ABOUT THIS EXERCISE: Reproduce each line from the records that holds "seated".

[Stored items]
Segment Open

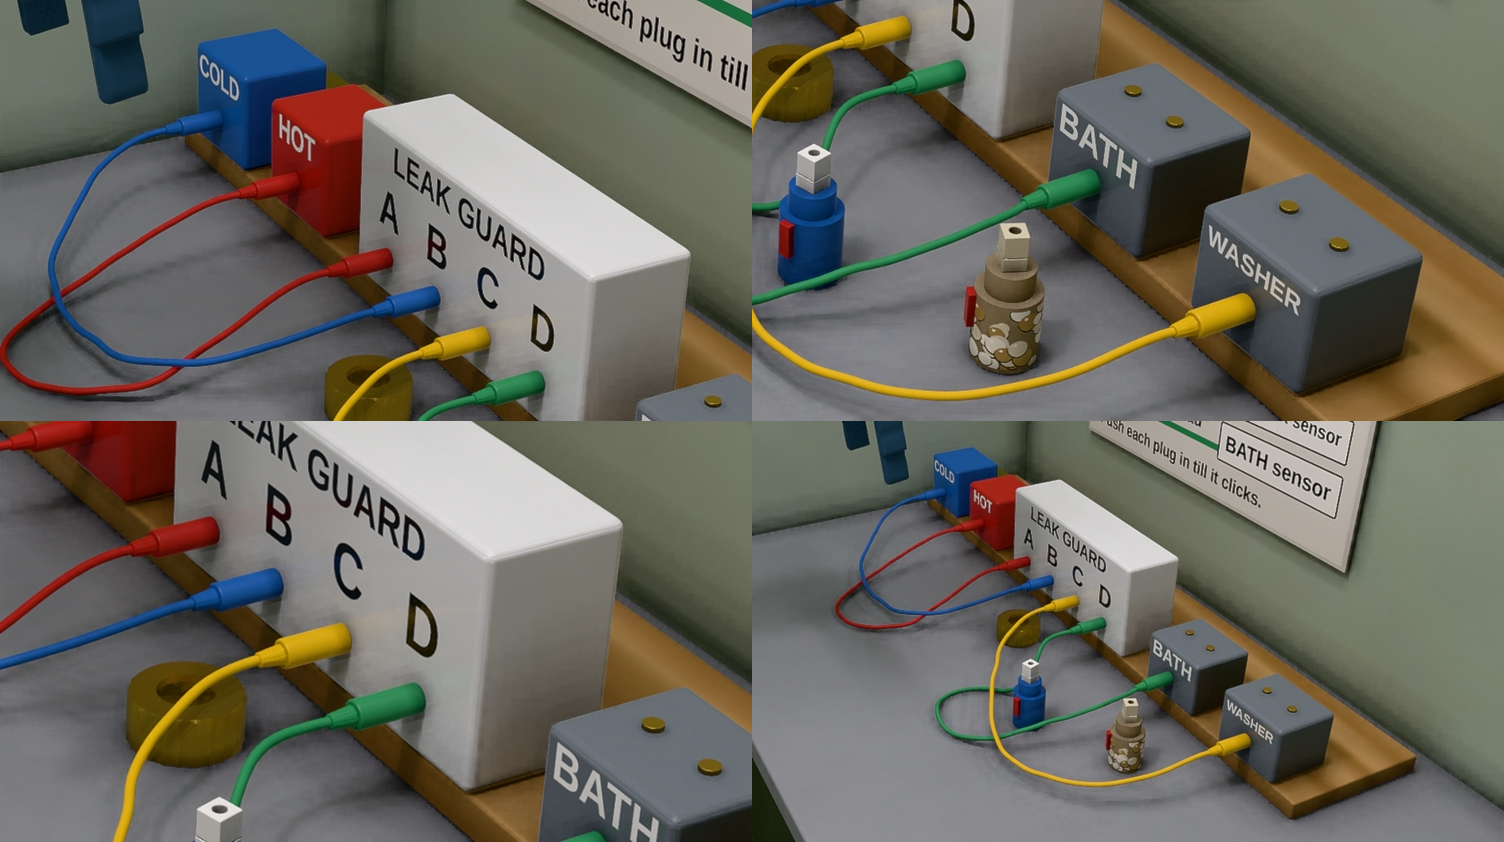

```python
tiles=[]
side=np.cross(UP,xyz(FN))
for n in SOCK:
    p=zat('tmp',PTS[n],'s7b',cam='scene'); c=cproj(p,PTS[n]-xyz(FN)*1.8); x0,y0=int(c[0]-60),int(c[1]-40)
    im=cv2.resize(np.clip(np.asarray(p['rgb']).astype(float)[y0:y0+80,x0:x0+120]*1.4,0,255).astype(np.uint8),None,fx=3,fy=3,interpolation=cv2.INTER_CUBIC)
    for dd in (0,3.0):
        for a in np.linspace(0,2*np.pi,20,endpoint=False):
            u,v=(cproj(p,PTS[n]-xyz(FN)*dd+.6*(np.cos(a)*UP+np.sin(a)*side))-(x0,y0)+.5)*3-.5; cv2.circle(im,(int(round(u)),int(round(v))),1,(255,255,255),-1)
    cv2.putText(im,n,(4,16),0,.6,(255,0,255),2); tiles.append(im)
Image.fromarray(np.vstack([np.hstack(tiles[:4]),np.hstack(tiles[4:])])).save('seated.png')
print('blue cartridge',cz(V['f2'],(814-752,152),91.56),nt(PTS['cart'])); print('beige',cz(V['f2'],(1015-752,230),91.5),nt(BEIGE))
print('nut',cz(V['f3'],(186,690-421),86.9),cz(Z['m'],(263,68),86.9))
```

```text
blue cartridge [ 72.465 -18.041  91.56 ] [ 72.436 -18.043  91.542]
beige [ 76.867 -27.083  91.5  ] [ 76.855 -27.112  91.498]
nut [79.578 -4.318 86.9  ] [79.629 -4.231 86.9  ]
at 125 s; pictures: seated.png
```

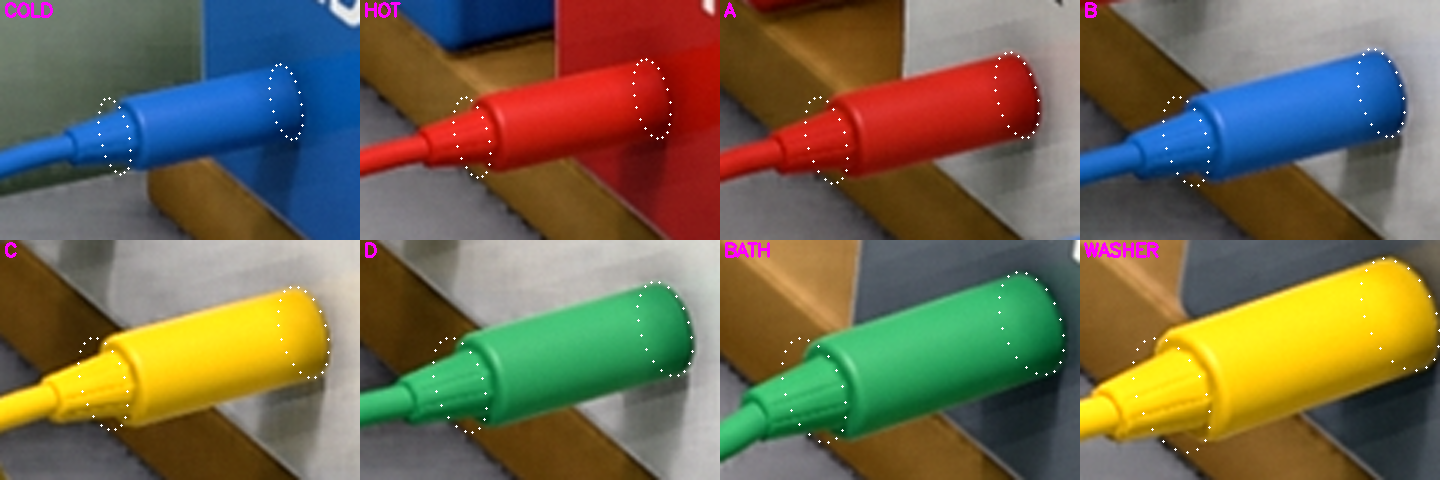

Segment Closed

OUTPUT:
Image.fromarray(np.vstack([np.hstack(tiles[:4]),np.hstack(tiles[4:])])).save('seated.png')
at 125 s; pictures: seated.png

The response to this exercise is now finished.